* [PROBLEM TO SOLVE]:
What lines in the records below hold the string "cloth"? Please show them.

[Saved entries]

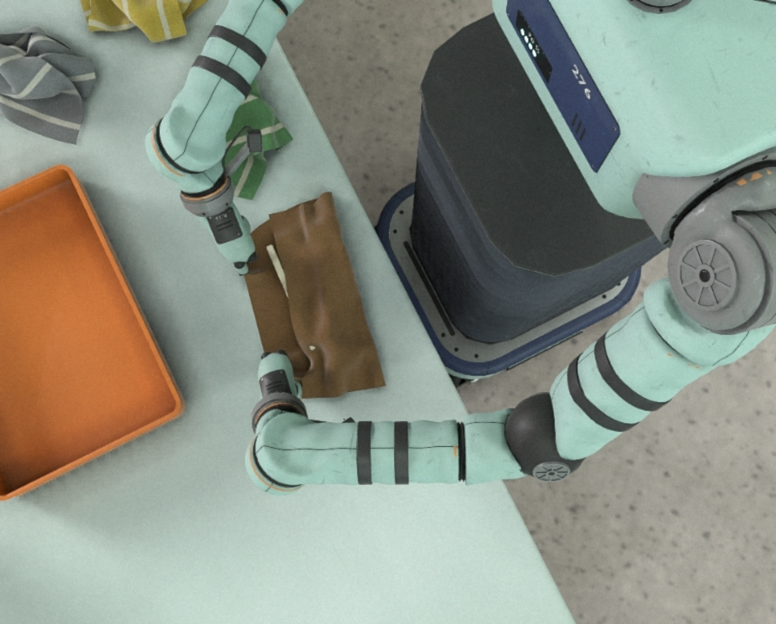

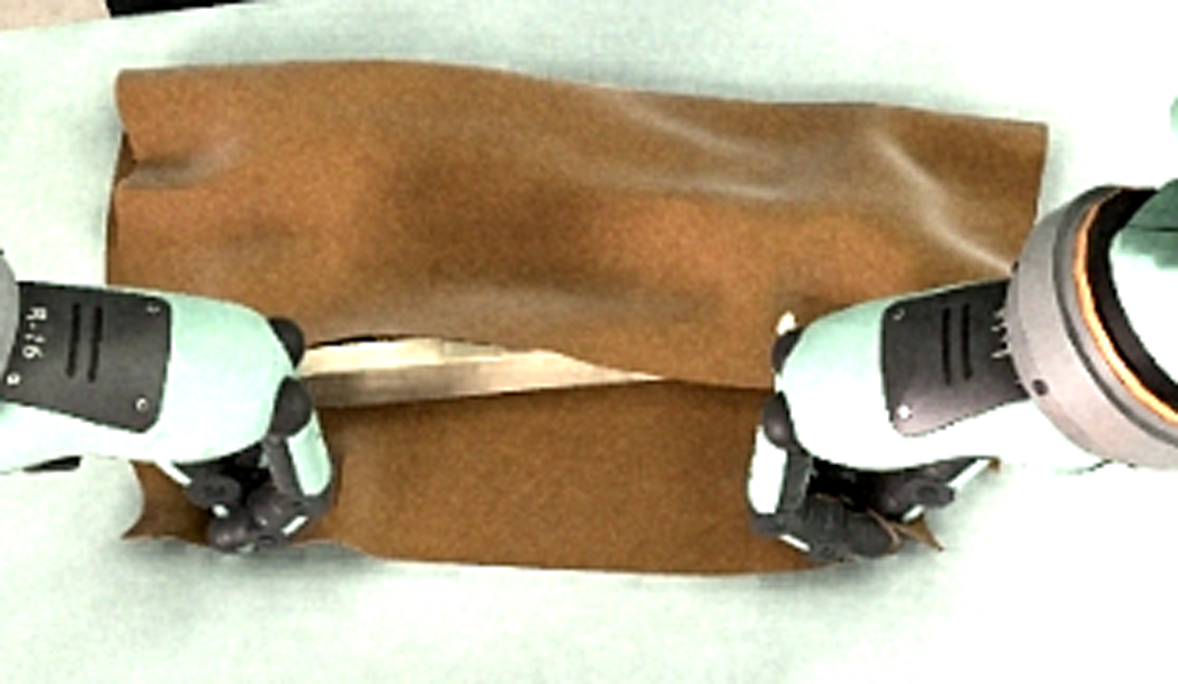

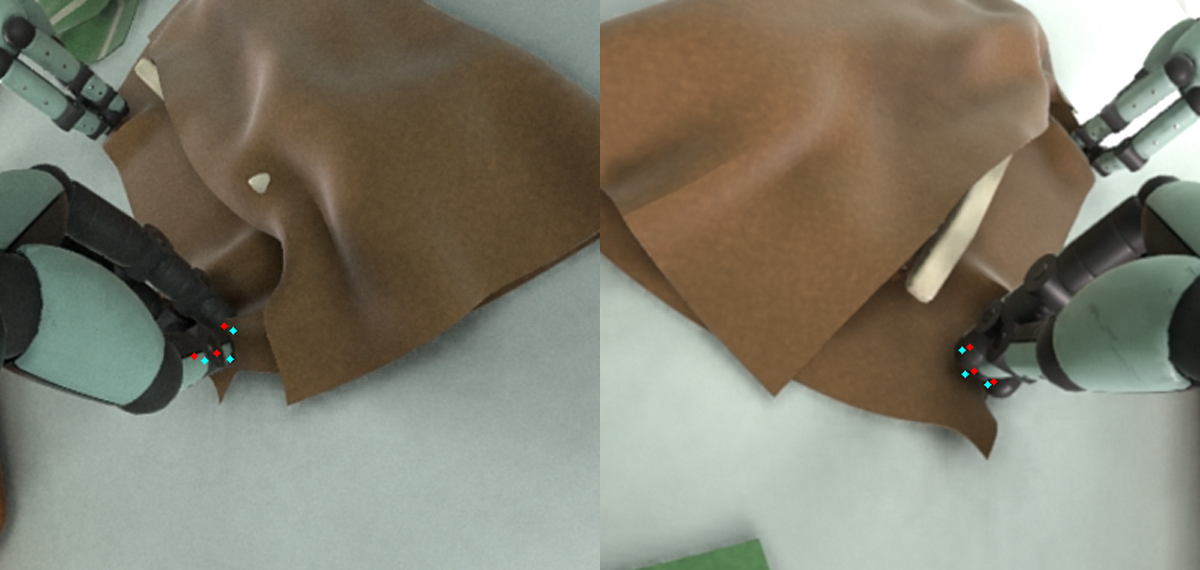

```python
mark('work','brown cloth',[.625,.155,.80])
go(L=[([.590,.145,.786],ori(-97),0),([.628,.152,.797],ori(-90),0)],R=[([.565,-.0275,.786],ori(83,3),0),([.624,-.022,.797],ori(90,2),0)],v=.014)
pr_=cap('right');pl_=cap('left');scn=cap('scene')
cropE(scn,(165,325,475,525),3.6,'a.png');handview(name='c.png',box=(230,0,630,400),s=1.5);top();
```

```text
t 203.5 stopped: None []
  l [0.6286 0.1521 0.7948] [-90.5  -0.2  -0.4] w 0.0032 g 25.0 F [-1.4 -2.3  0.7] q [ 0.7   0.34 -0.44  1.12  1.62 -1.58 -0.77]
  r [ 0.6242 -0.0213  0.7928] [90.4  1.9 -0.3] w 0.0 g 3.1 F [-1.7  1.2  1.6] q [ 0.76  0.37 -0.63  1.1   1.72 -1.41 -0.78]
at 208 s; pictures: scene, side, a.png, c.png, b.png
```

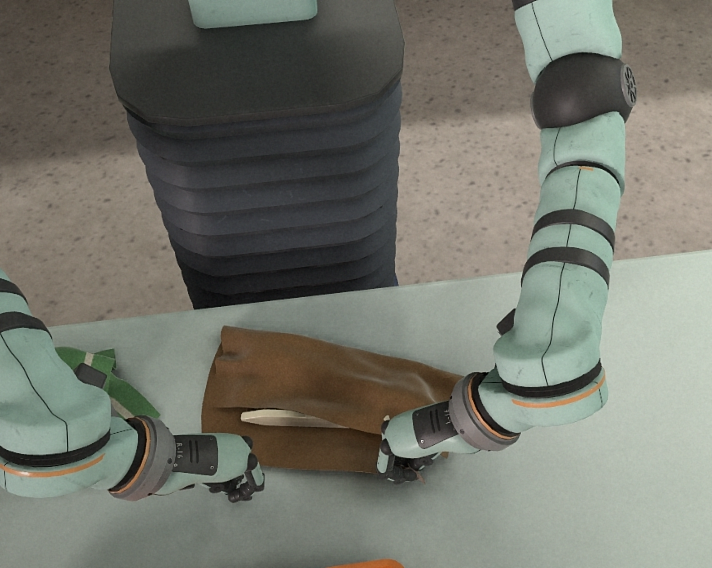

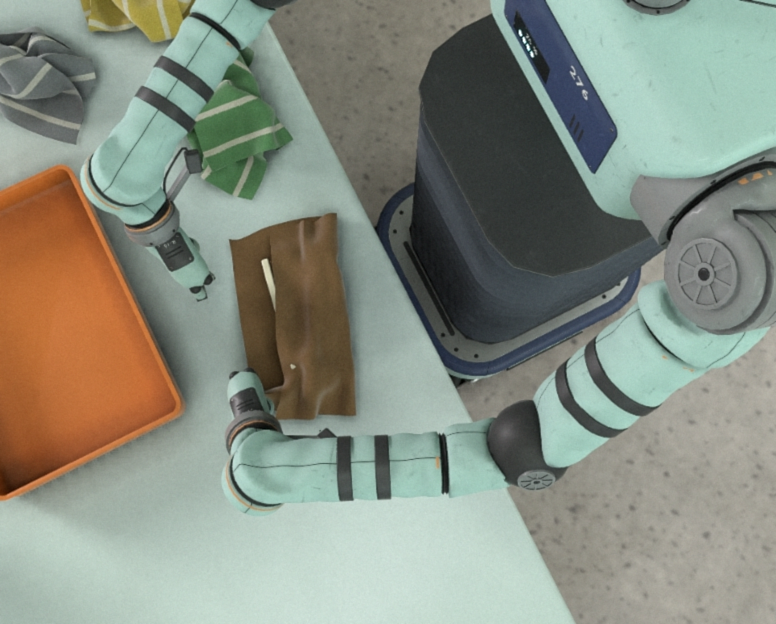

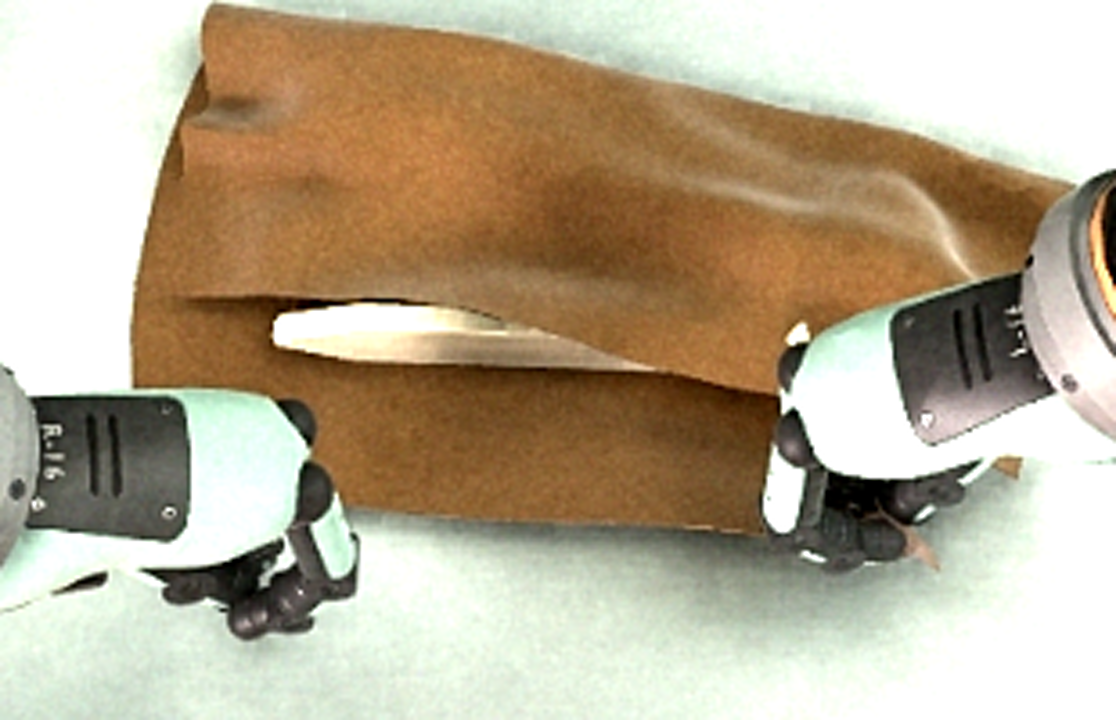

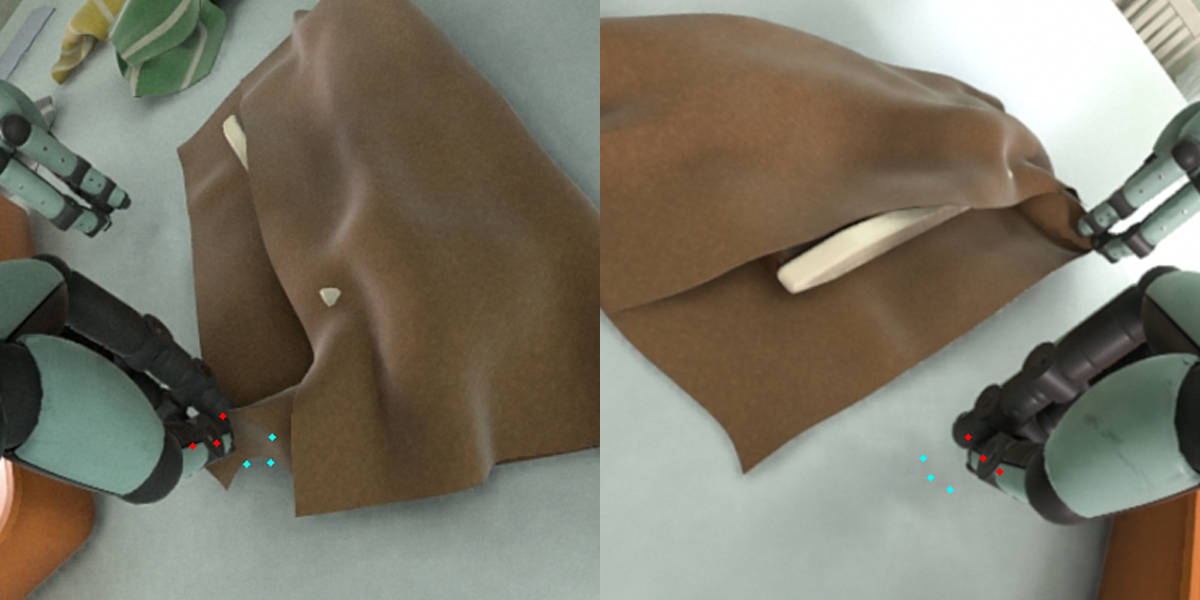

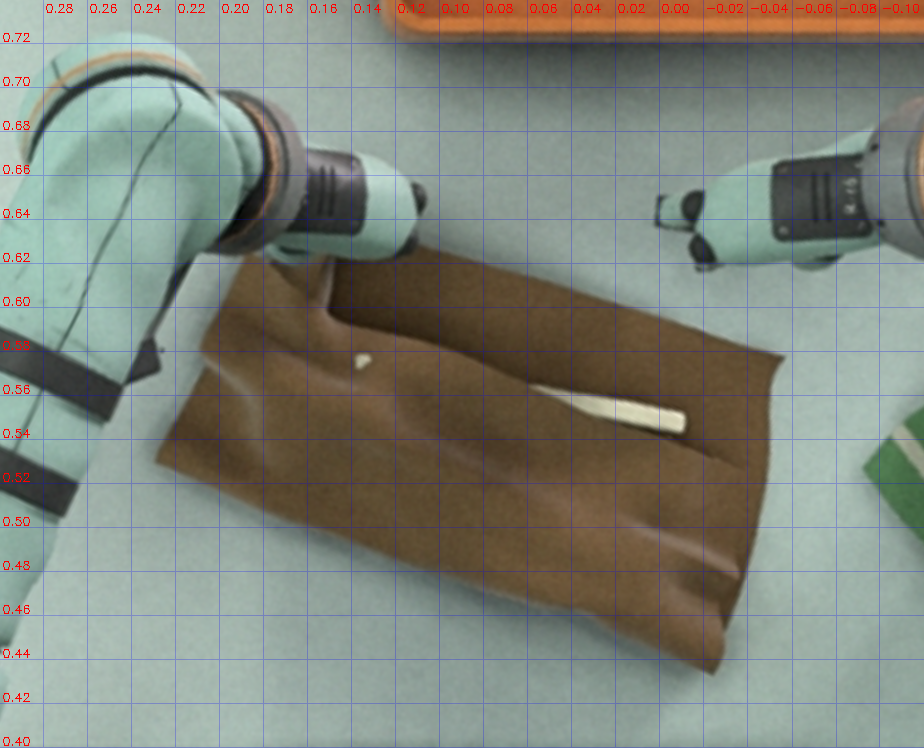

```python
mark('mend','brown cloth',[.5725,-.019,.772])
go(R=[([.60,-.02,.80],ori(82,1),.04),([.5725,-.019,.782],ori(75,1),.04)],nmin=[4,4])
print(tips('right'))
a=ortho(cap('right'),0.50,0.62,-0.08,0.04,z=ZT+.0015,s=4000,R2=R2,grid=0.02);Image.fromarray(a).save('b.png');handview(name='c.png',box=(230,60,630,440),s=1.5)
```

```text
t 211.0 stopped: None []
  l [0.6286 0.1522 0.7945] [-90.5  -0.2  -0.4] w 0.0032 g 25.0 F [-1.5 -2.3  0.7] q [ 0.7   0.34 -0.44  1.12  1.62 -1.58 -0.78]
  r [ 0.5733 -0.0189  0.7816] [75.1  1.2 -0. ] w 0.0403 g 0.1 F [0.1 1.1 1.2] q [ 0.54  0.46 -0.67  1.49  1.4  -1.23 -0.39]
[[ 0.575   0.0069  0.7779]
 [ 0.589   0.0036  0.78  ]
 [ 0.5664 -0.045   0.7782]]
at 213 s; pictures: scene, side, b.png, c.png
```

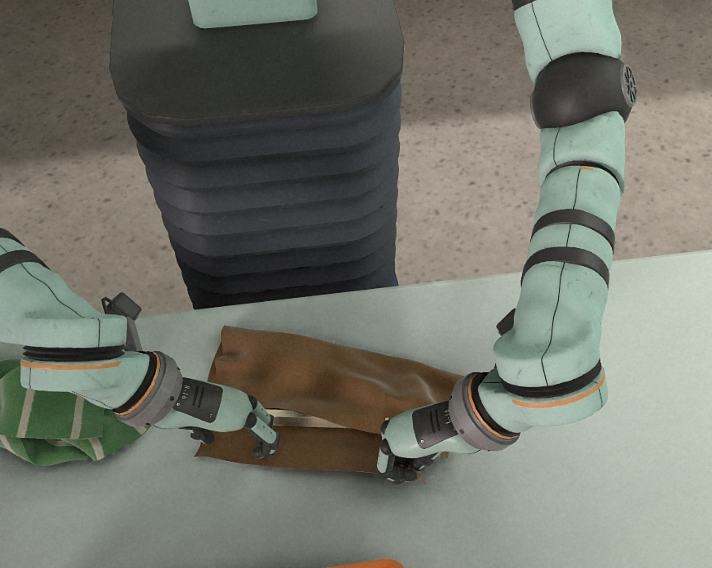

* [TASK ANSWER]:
mark('work','brown cloth',[.625,.155,.80])
mark('mend','brown cloth',[.5725,-.019,.772])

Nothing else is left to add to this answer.